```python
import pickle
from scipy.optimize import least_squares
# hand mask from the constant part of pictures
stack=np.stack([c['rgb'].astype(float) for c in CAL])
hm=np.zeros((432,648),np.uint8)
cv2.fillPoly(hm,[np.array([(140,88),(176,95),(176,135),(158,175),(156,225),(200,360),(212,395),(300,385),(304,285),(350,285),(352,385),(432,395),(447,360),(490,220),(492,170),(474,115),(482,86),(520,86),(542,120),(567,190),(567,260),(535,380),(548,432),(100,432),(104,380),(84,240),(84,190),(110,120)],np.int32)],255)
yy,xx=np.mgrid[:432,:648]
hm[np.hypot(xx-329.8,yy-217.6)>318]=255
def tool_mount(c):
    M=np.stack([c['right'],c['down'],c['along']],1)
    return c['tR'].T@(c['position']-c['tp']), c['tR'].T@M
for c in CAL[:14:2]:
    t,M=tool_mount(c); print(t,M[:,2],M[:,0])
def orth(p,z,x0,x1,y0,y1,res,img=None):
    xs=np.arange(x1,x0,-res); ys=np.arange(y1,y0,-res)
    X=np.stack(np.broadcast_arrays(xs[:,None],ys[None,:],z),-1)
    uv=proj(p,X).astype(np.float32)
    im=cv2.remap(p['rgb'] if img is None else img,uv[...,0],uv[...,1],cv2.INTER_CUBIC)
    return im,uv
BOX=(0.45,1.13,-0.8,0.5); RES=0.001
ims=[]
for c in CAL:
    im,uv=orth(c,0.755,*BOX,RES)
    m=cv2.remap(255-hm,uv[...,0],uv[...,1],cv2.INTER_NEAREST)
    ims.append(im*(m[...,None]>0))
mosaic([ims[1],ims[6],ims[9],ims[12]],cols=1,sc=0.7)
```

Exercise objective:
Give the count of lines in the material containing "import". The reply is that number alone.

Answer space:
2